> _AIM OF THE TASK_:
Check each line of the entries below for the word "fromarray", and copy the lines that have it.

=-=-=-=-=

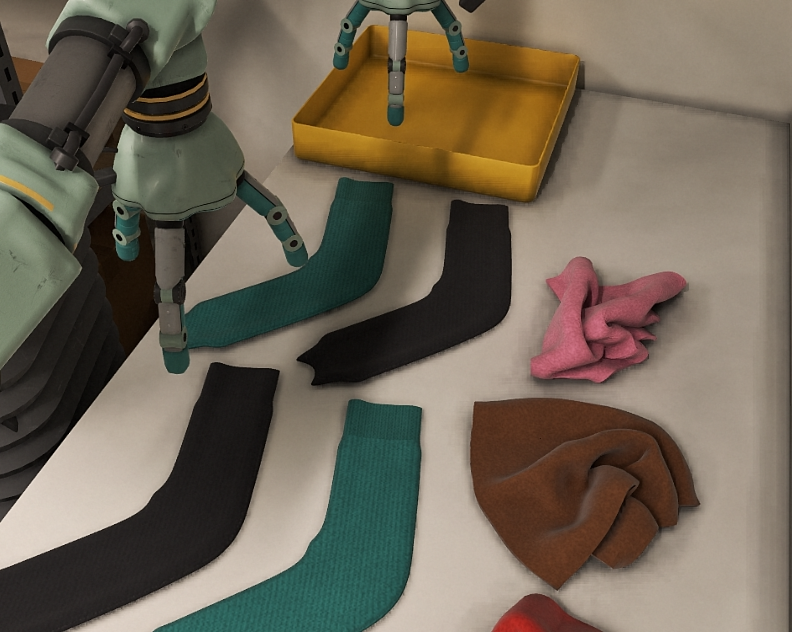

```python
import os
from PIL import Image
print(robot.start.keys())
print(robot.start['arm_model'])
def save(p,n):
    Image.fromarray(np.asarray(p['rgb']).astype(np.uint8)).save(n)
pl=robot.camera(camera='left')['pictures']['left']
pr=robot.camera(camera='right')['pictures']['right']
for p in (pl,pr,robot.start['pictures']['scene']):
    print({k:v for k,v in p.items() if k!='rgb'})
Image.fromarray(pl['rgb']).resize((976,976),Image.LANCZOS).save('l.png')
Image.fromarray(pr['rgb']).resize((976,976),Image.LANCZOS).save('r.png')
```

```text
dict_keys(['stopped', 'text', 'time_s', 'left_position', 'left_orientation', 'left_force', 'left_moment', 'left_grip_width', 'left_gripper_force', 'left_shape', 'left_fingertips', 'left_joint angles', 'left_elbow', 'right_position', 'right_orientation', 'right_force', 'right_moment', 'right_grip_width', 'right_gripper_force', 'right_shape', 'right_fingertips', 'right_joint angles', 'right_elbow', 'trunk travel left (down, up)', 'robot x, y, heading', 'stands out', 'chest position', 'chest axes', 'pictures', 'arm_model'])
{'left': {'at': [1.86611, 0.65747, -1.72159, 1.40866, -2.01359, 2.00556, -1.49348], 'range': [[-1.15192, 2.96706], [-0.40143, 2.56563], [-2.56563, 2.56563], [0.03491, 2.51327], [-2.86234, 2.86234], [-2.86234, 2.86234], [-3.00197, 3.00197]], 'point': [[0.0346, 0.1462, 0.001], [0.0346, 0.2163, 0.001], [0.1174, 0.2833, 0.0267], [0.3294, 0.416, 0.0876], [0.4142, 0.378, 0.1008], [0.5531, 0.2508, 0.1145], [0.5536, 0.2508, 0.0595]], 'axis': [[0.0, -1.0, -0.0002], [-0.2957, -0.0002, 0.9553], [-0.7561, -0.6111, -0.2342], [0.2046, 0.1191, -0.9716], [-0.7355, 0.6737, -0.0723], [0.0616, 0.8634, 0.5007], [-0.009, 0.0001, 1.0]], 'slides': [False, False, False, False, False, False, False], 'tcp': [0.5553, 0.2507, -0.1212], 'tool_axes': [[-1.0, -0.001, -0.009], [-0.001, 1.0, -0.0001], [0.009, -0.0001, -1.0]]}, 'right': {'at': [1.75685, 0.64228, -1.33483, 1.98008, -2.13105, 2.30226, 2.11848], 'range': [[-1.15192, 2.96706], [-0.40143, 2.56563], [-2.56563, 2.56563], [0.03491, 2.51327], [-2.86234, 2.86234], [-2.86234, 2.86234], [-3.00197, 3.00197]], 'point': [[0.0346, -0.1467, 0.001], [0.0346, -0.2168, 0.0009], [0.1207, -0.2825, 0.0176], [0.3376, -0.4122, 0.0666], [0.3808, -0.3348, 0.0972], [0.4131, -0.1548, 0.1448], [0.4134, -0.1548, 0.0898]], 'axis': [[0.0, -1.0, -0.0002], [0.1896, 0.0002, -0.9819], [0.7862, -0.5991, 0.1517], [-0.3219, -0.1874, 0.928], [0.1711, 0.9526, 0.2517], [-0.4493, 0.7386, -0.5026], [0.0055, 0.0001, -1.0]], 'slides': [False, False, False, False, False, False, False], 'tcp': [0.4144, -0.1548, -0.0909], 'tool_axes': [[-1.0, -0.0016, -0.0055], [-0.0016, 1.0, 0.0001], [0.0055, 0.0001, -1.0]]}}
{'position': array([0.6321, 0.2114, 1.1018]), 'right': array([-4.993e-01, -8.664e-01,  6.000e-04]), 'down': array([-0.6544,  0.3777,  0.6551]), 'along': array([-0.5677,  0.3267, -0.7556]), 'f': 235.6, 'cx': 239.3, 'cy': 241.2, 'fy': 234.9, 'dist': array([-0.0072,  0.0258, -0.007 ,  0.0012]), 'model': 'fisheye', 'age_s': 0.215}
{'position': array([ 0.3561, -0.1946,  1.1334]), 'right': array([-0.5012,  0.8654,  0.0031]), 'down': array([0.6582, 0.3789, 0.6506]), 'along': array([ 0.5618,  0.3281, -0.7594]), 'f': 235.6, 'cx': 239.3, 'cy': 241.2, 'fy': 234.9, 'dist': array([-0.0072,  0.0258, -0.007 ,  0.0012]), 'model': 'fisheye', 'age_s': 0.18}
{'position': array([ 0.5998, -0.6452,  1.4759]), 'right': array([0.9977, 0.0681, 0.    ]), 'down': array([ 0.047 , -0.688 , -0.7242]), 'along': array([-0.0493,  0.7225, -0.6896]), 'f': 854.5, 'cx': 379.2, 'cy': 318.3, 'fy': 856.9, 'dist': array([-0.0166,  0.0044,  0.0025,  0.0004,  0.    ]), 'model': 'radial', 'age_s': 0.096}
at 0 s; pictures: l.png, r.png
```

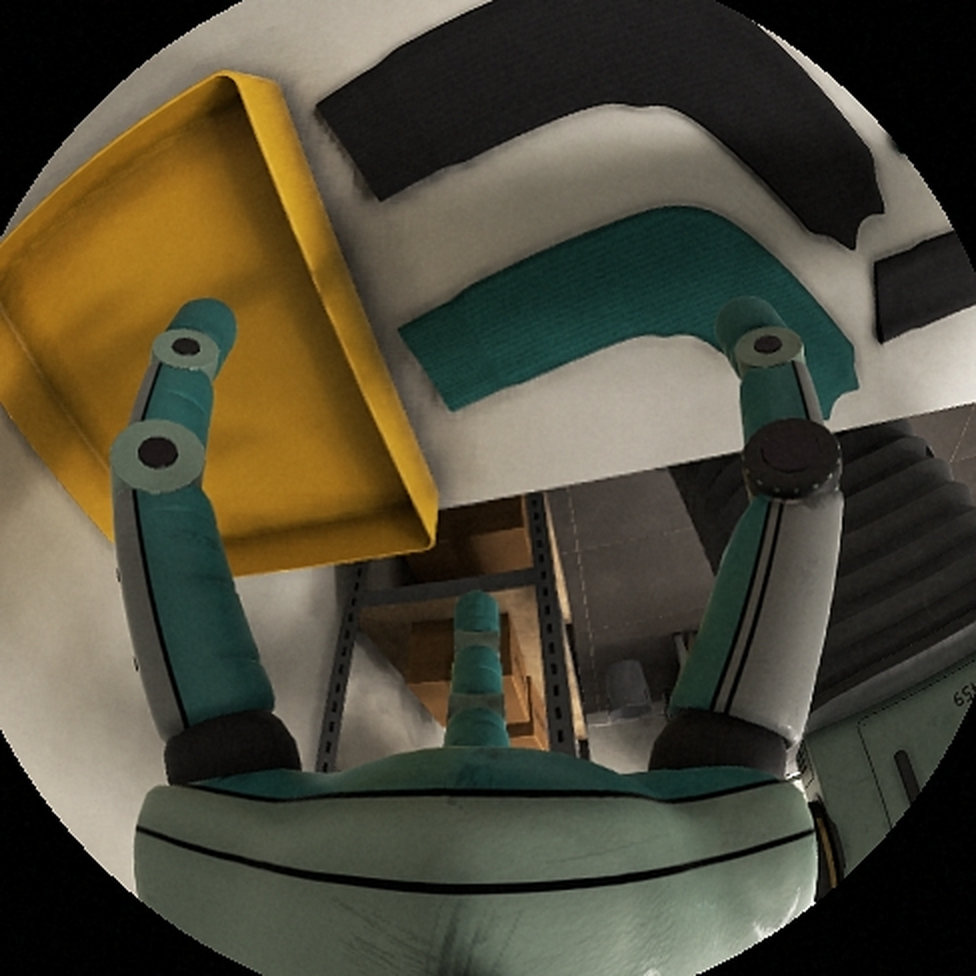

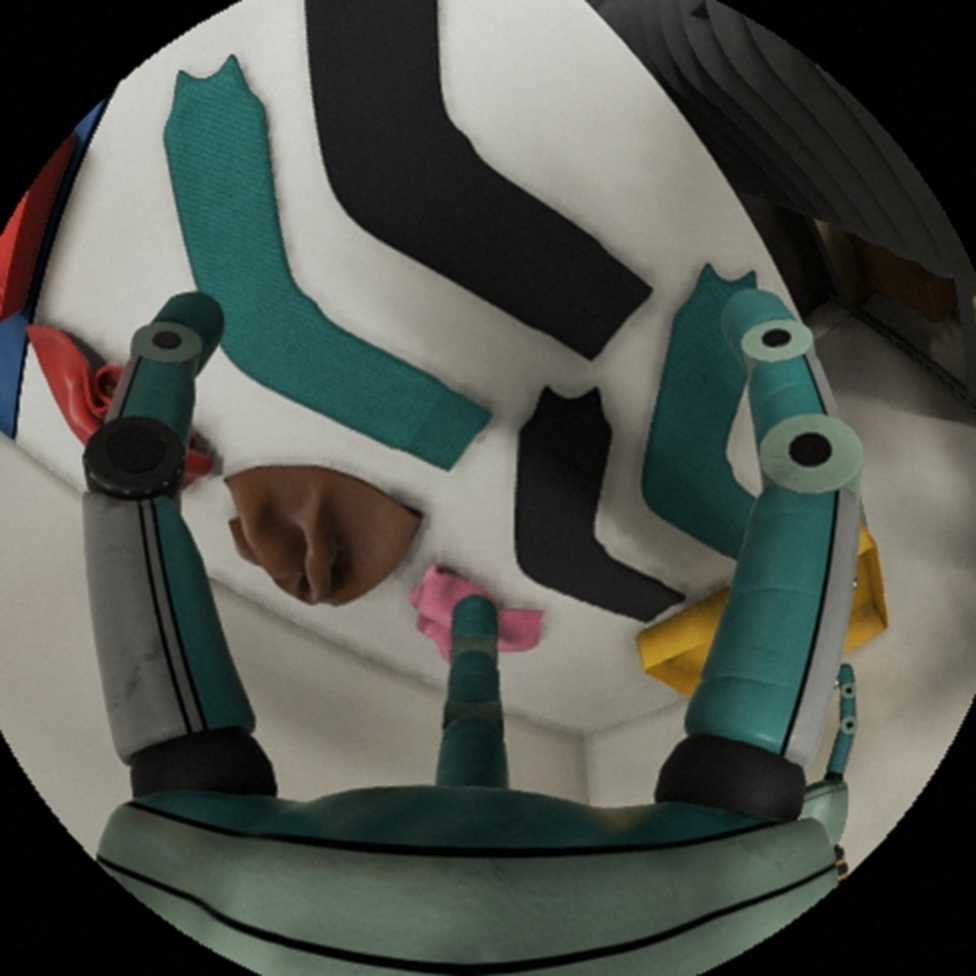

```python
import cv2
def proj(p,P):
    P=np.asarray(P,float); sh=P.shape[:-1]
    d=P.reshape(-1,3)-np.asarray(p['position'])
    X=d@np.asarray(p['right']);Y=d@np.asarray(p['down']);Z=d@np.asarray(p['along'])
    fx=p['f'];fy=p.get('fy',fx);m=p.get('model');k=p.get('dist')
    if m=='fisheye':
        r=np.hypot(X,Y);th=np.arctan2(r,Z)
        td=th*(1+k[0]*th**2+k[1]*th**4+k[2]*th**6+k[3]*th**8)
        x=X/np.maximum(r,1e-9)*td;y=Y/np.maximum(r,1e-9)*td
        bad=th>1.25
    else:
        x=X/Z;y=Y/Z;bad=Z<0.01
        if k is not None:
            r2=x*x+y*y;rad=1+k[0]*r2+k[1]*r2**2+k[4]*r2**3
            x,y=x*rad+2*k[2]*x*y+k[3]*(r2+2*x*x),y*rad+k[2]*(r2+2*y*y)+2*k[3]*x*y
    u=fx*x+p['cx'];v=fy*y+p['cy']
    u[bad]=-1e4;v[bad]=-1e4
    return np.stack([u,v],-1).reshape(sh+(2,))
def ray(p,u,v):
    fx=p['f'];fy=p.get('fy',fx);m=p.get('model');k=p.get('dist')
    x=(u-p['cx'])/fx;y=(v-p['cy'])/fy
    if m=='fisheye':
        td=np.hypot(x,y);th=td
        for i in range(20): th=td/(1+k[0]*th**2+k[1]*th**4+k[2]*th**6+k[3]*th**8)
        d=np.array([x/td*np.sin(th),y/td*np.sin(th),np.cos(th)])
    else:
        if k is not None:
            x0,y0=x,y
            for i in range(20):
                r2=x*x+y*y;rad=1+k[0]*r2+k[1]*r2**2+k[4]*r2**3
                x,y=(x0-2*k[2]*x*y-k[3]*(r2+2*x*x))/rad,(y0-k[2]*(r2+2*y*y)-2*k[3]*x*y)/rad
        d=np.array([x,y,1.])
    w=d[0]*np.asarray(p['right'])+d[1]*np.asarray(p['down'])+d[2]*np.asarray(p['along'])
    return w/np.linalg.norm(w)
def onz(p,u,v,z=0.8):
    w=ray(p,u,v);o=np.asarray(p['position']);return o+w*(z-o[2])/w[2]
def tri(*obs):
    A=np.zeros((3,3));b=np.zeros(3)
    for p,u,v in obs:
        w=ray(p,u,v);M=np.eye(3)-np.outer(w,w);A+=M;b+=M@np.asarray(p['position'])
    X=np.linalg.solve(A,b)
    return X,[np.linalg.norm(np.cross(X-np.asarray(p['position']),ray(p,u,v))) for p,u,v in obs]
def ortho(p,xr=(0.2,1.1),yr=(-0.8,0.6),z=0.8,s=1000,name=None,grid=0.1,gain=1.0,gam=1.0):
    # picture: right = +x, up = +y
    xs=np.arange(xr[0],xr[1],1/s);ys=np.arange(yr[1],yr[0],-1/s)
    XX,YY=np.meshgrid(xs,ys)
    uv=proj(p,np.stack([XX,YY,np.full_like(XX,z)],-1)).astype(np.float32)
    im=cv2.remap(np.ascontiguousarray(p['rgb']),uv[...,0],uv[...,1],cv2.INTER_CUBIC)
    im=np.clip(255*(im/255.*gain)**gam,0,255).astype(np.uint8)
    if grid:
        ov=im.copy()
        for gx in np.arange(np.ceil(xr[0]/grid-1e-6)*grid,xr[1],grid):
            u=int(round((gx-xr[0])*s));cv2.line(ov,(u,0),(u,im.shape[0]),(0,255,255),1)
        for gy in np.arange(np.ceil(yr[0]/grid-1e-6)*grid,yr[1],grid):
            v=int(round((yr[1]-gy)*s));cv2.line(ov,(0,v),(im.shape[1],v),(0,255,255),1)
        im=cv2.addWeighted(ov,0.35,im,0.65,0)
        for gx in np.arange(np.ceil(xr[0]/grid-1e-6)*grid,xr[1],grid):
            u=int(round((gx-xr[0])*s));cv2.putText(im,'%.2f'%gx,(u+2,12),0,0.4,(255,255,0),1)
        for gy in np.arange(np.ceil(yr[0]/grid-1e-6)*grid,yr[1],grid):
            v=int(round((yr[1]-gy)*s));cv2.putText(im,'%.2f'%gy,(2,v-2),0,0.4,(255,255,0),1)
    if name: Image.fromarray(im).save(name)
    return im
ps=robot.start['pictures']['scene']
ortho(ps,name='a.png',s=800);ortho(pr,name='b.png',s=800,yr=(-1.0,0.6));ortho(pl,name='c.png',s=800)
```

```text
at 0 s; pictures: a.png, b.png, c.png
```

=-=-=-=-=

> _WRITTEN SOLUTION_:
    Image.fromarray(np.asarray(p['rgb']).astype(np.uint8)).save(n)
Image.fromarray(pl['rgb']).resize((976,976),Image.LANCZOS).save('l.png')
Image.fromarray(pr['rgb']).resize((976,976),Image.LANCZOS).save('r.png')
    if name: Image.fromarray(im).save(name)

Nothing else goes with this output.